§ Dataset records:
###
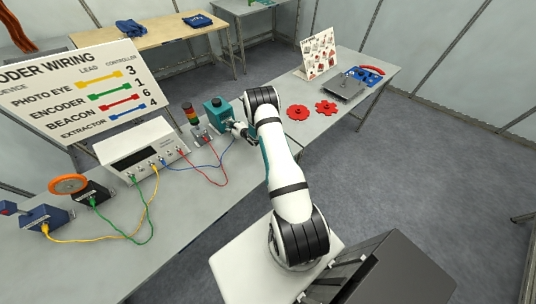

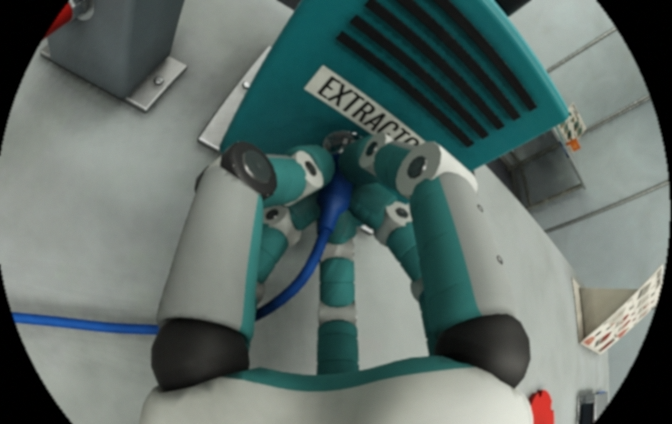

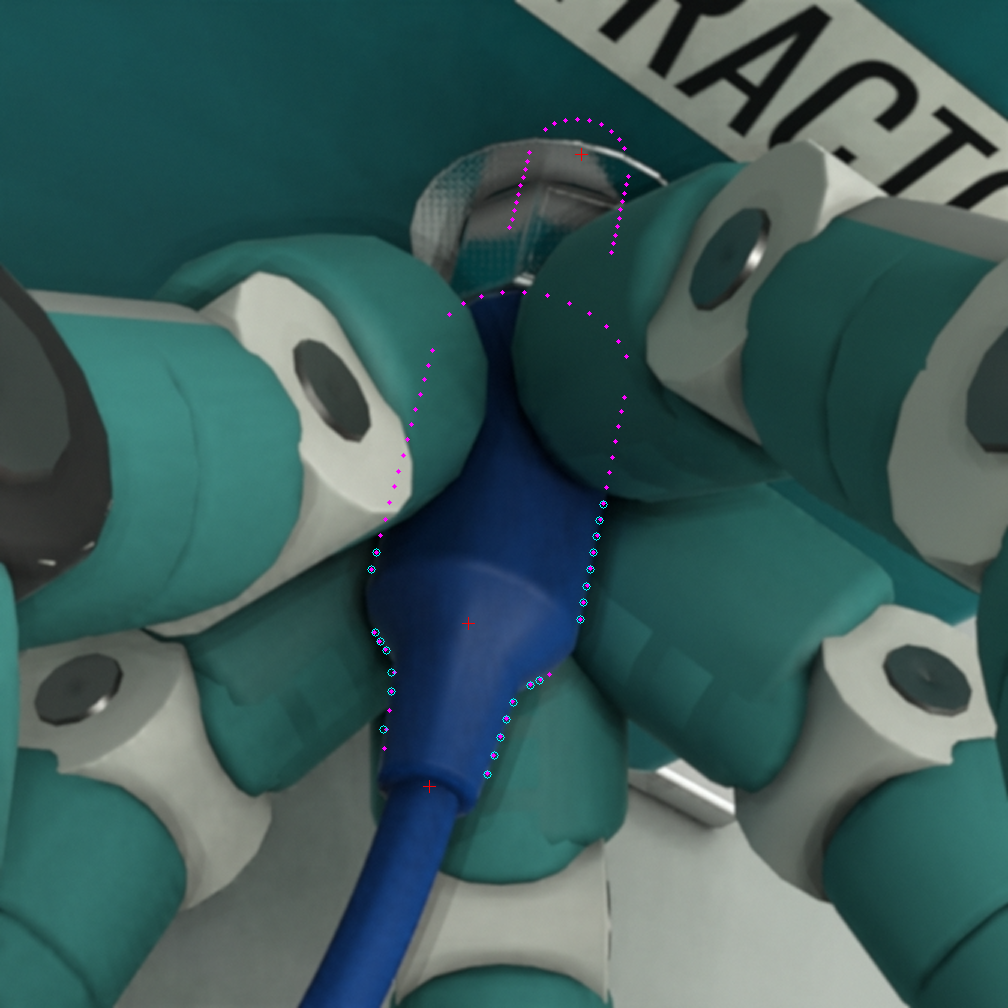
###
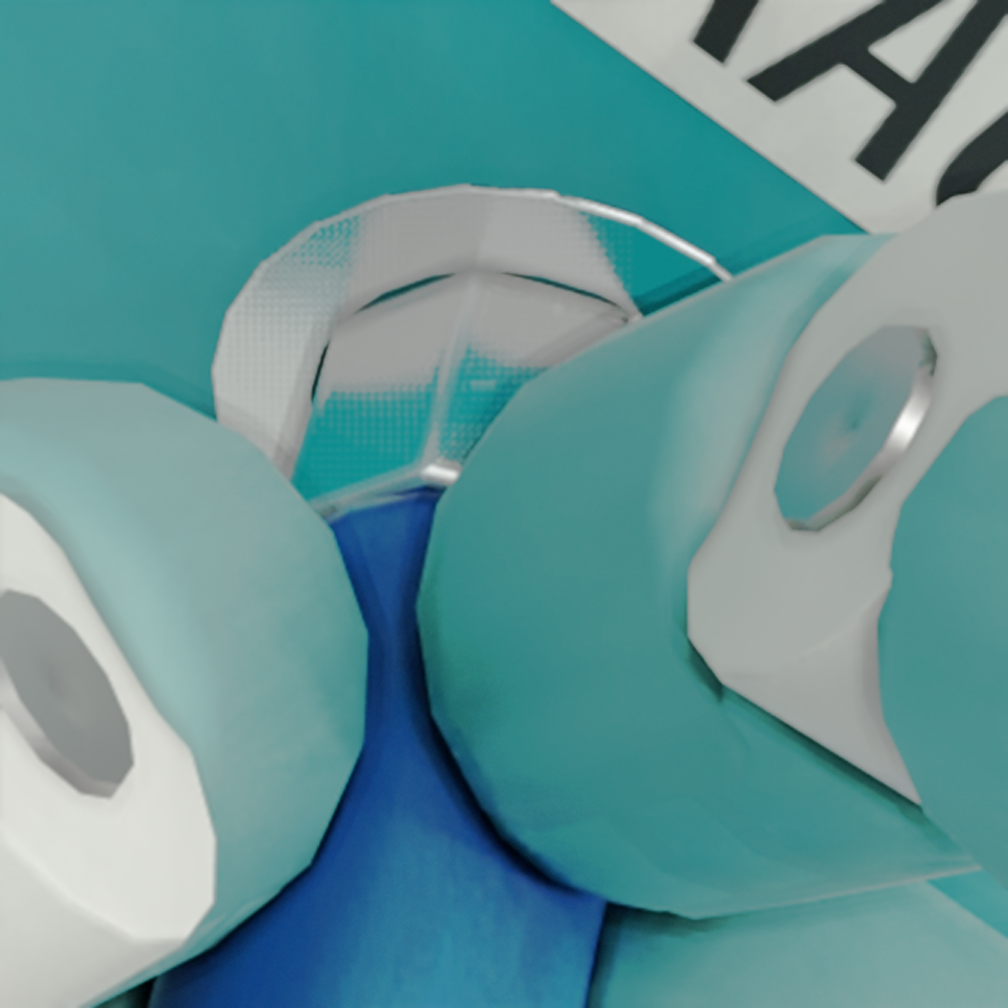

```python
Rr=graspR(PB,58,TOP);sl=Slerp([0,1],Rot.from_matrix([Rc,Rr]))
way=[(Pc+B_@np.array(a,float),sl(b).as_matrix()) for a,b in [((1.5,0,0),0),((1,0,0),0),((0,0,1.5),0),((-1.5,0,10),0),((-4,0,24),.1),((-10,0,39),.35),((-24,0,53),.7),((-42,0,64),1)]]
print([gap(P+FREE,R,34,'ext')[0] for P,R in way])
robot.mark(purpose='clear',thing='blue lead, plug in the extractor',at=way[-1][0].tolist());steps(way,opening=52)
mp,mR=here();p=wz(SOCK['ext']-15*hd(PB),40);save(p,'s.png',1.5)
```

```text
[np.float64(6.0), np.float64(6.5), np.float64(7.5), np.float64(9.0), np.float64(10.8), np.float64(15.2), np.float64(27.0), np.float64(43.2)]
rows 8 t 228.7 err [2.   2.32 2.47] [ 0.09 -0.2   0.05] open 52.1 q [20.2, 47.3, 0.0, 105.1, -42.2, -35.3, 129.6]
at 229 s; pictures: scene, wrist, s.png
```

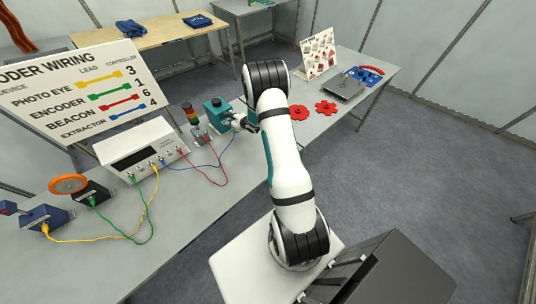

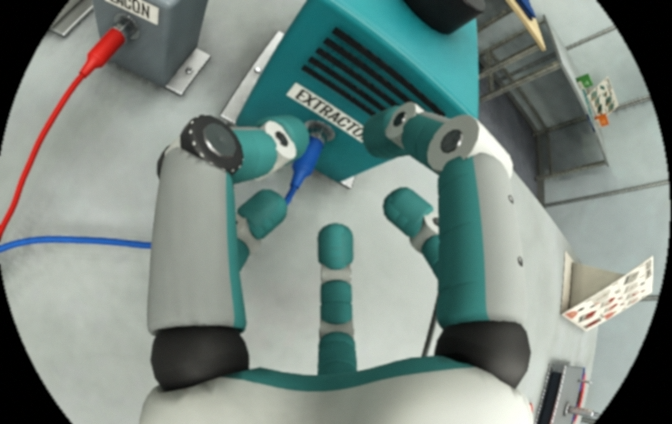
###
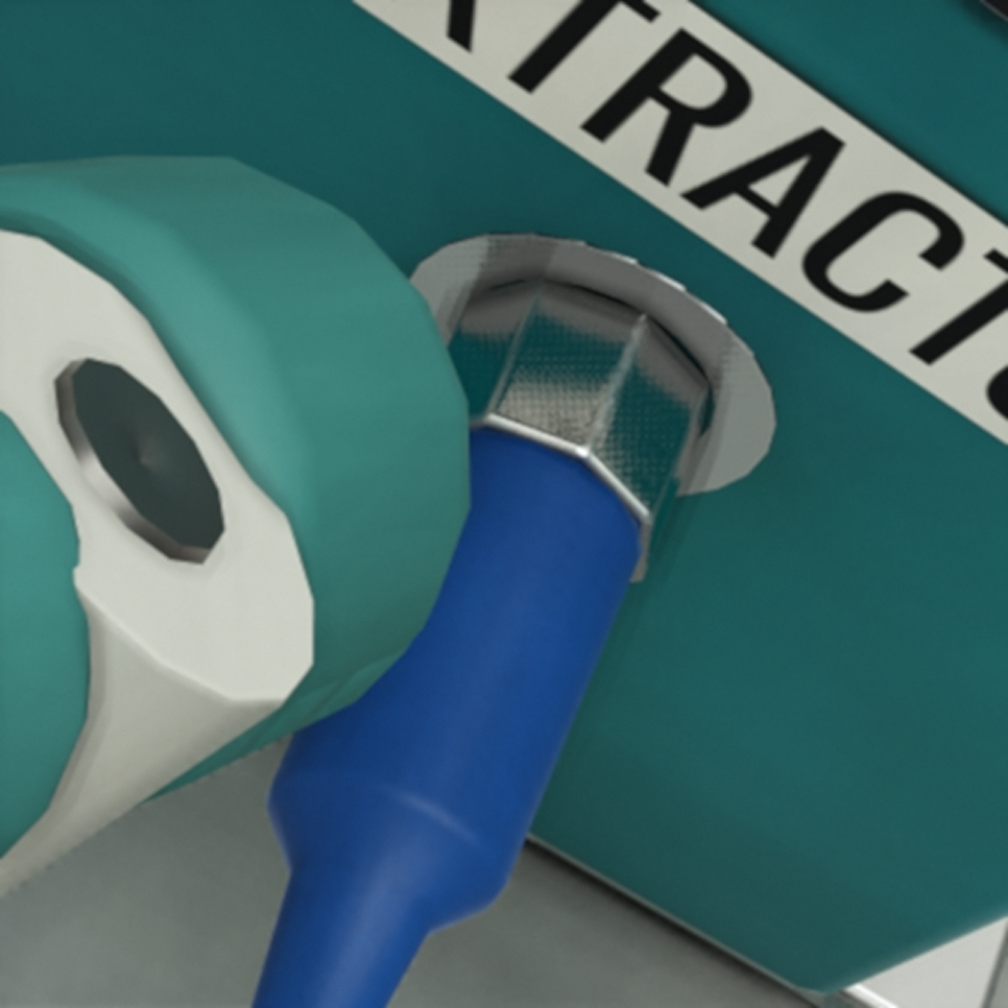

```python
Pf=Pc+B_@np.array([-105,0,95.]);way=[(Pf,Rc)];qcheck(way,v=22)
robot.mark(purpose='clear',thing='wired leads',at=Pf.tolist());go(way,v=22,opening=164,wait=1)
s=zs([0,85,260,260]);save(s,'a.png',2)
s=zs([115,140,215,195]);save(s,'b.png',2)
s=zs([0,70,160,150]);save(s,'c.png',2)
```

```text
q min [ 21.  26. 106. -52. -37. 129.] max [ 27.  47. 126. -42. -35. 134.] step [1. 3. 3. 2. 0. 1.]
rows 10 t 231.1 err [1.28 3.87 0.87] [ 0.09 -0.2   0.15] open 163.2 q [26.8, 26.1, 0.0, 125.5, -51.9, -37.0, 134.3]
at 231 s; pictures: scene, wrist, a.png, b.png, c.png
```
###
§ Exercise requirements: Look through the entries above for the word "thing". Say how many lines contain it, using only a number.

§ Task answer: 2